En fin, se contaban las más variadas historias que,
noche a noche, rodeando todos los hermanos la cordial mesa donde el té era
también una caricia del hogar, escuchábamos sobresaltados, poblándonos la
cabeza de mil y una fantasmerías, para horror y espanto de mis hermanos y
amiguitos de la ancha casona de Palacio Viejo.
Una noche, en que una antigua vecina nos narraba
todos esos infernales cuentos, proclamé yo, ante la sorpresa de mis hermanos y
amigos, mi osada desfachatez de muchacho incrédulo –contaba entonces con diez
años–, abriendo insolente el abanico de mi valentía.
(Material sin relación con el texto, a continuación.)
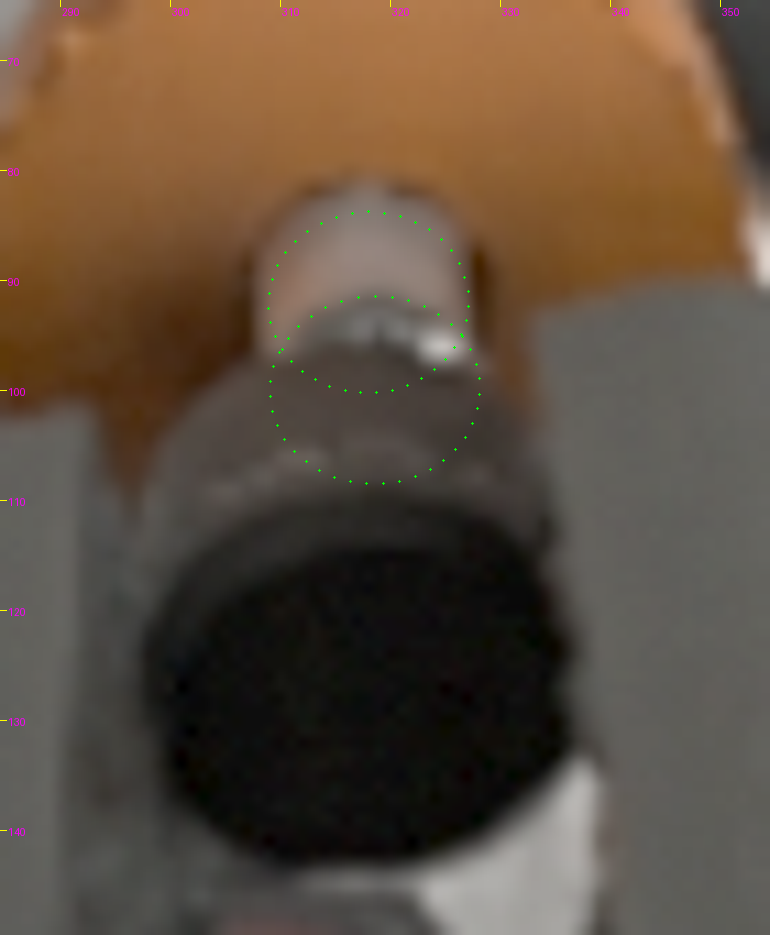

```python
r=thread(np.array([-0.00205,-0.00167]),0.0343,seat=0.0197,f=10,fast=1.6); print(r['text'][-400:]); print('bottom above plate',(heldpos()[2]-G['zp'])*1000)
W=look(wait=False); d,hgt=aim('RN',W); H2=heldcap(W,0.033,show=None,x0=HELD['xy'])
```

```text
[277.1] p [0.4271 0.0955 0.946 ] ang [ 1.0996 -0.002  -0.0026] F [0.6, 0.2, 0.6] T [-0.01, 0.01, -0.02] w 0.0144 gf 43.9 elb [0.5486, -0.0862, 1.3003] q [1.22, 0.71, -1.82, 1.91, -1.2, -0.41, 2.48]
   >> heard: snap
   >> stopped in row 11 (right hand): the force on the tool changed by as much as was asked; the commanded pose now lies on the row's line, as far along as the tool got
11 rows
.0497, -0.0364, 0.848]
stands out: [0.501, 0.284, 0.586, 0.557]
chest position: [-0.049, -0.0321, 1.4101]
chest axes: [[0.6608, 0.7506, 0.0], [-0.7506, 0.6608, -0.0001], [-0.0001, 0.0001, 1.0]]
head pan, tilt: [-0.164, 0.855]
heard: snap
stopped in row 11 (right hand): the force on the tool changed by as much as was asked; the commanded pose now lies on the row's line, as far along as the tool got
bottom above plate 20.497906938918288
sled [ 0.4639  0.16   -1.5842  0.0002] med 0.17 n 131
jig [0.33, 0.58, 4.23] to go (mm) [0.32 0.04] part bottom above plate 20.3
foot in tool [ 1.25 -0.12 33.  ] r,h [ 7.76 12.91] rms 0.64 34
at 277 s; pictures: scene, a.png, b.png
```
Interrumpiendo el crispante relato del “padre sin
cabeza”, aquel que al morir quedó penando por no haber dado el cumplimiento
sagrado hecho ante él por una moribunda para que a su muerte celebrara treinta
misas, me planté en el centro mismo de la sala, y dije en forma insolente y
hasta agresiva:
—Todas esas historias son una mentira. La más
absurda mentira. Y para que todos comprueben que es verdad lo que yo afirmo,
mañana mismo, a las doce en punto de la noche, atravesaré lentamente el
callejón de la Catedral.
Todos me miraron sorprendidos —no sé si por mi
soltura o por mi irrespetuosidad—, en tanto mi madre me dirigía una mirada de
desaprobación como queriendo decirme que no debía poner en duda verdad tan
generalmente aceptada.
Pero entonces uno de mis hermanos, en tono burlón,
replicó muy suelto de huesos.
—¿Y qué seguridad tendríamos nosotros de que tú vas
a pasar por el callejón de la Catedral a las doce en punto de la noche?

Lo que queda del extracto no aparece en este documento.